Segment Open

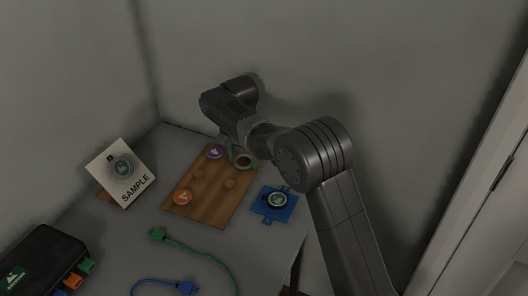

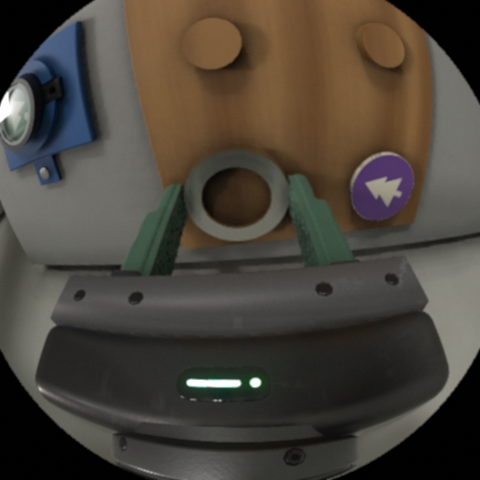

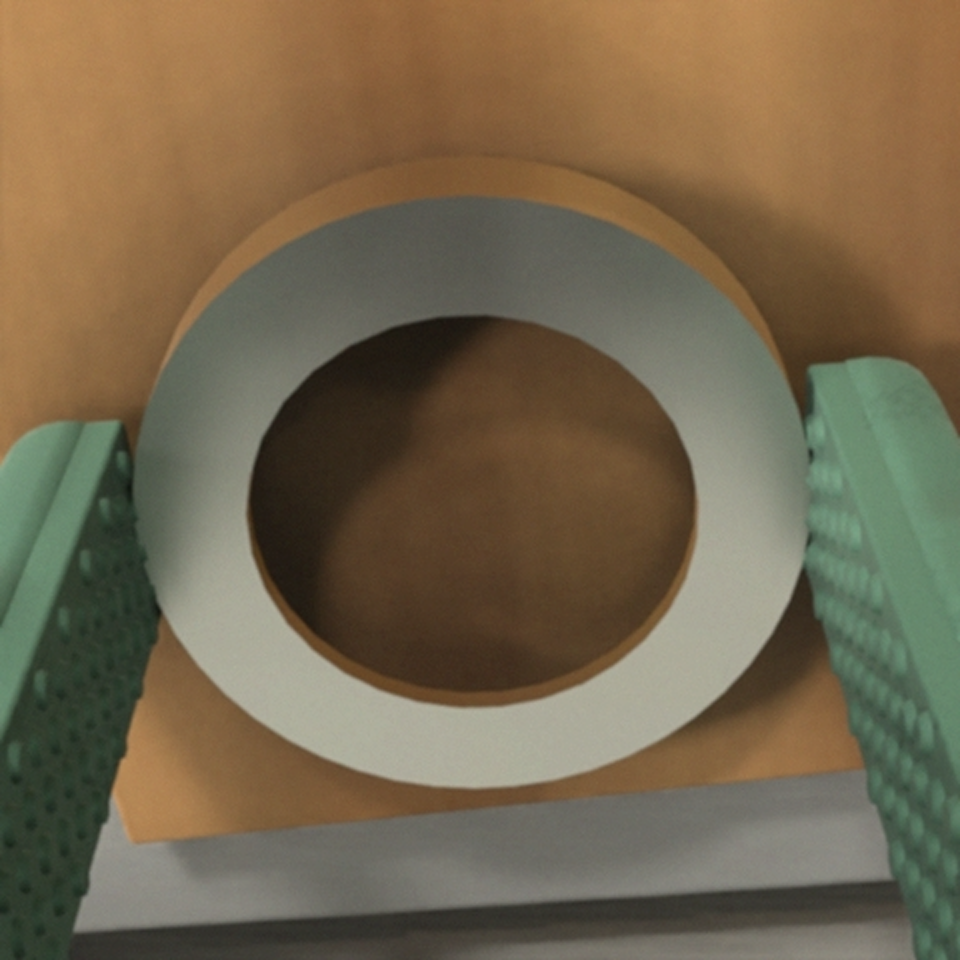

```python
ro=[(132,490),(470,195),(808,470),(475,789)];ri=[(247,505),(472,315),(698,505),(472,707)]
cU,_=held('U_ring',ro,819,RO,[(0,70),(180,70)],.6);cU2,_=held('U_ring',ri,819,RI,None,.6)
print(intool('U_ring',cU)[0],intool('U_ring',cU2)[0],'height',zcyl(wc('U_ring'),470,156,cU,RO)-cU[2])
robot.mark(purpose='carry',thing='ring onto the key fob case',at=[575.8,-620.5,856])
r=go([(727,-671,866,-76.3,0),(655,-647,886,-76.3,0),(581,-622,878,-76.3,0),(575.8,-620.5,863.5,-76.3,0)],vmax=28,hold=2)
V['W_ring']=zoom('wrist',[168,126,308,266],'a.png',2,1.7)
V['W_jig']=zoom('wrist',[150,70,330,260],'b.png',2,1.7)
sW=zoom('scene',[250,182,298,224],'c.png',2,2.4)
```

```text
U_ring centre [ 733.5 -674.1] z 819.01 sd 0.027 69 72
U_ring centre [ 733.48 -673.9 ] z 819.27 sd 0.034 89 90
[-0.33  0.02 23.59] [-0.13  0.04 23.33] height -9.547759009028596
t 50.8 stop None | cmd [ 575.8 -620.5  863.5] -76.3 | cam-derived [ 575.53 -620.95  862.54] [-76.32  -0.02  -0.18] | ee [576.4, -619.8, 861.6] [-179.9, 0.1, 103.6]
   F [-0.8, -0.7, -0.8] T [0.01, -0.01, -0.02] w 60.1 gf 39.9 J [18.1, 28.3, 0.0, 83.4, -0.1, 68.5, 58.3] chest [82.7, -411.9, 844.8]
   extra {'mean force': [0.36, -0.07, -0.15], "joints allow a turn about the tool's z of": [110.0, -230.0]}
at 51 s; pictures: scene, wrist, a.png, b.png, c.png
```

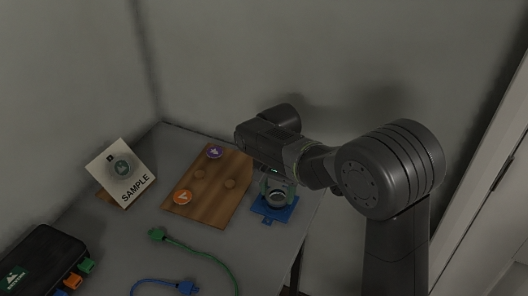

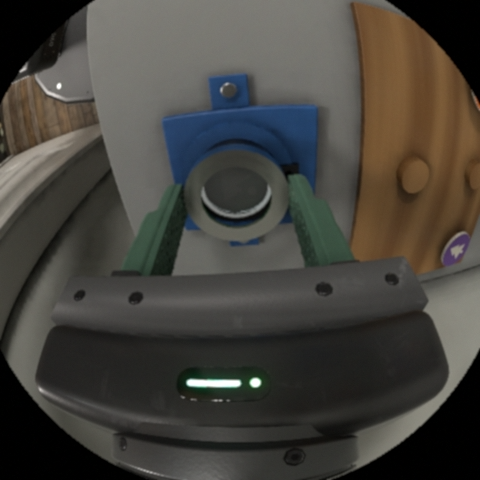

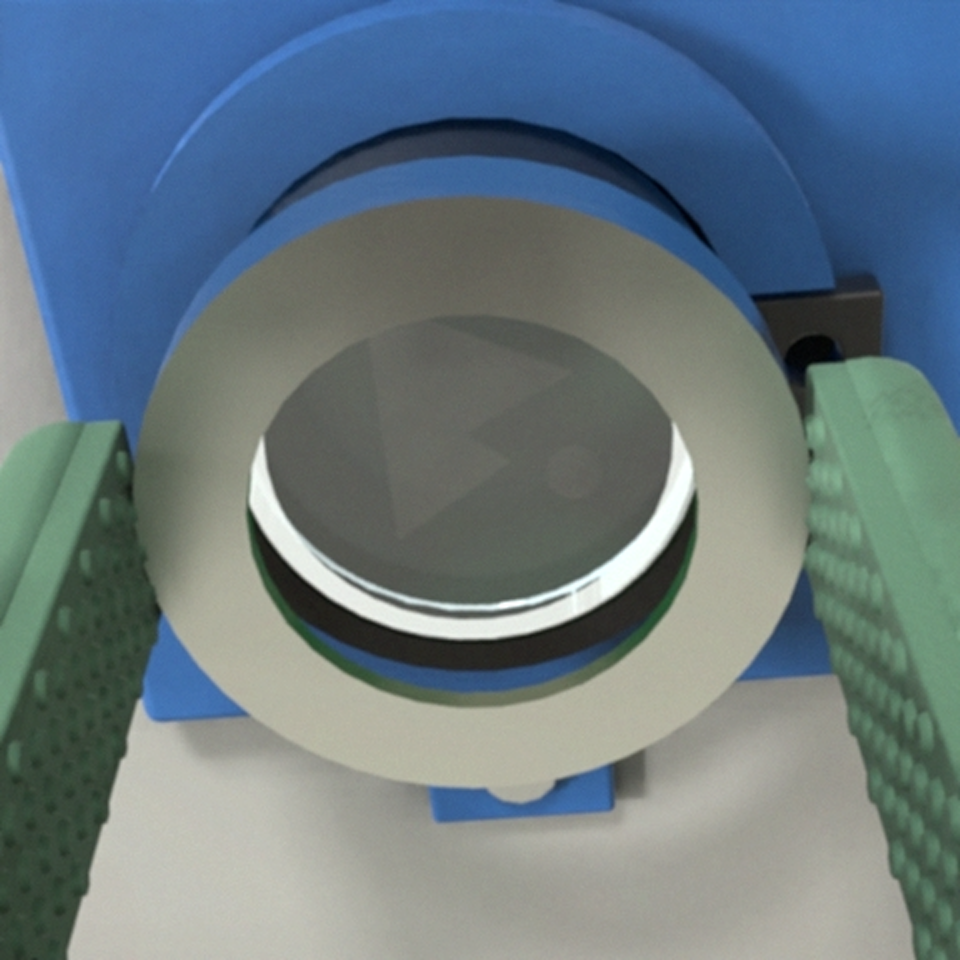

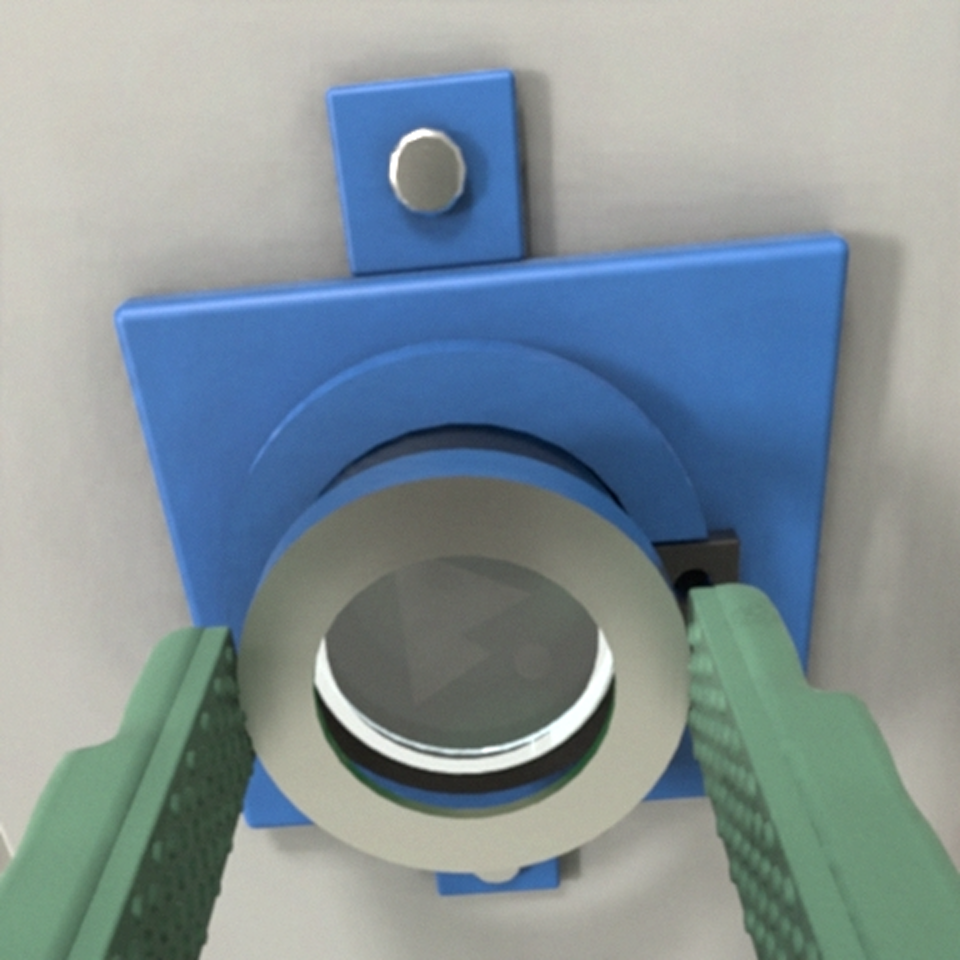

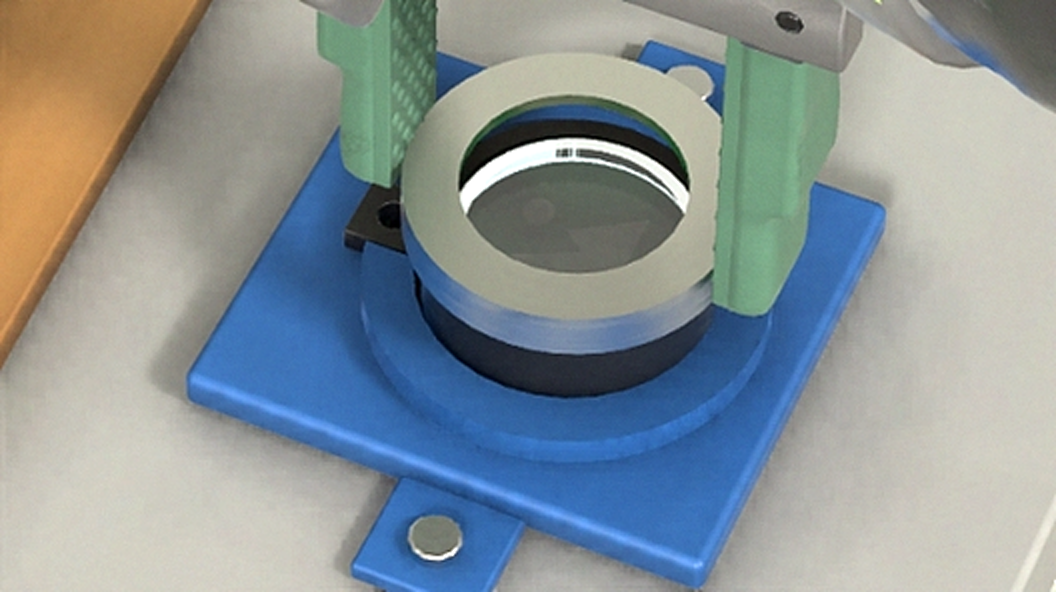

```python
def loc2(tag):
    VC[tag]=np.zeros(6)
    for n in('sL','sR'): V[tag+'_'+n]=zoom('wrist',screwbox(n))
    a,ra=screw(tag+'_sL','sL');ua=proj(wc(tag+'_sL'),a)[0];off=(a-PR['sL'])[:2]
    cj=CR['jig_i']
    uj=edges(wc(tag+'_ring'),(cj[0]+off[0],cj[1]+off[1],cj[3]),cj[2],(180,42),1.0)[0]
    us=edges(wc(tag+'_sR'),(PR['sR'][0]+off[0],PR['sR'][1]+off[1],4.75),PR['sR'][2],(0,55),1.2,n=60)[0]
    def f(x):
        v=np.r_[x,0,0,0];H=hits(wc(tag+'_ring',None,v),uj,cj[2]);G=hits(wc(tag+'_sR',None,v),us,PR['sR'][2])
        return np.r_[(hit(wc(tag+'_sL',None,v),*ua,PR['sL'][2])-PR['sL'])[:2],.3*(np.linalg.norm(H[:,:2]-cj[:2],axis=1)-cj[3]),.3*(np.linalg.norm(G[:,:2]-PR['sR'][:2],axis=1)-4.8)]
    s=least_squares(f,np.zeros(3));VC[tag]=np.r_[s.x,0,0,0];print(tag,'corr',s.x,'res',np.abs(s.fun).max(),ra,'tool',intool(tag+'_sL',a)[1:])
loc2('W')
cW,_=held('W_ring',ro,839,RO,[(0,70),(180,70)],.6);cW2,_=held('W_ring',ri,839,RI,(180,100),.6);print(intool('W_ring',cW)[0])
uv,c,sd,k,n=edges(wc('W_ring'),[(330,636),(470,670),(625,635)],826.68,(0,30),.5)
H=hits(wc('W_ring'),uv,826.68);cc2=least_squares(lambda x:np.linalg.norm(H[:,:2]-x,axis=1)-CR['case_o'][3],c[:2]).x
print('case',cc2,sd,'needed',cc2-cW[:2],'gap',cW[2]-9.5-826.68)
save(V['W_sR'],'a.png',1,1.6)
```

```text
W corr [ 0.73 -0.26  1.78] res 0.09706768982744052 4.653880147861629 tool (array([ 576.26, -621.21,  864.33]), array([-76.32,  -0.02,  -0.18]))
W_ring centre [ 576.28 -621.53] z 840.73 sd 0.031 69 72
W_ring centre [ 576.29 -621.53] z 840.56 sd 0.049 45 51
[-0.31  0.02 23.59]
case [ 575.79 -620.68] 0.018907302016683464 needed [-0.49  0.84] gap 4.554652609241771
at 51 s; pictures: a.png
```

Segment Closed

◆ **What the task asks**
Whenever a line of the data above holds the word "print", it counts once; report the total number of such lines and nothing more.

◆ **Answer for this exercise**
4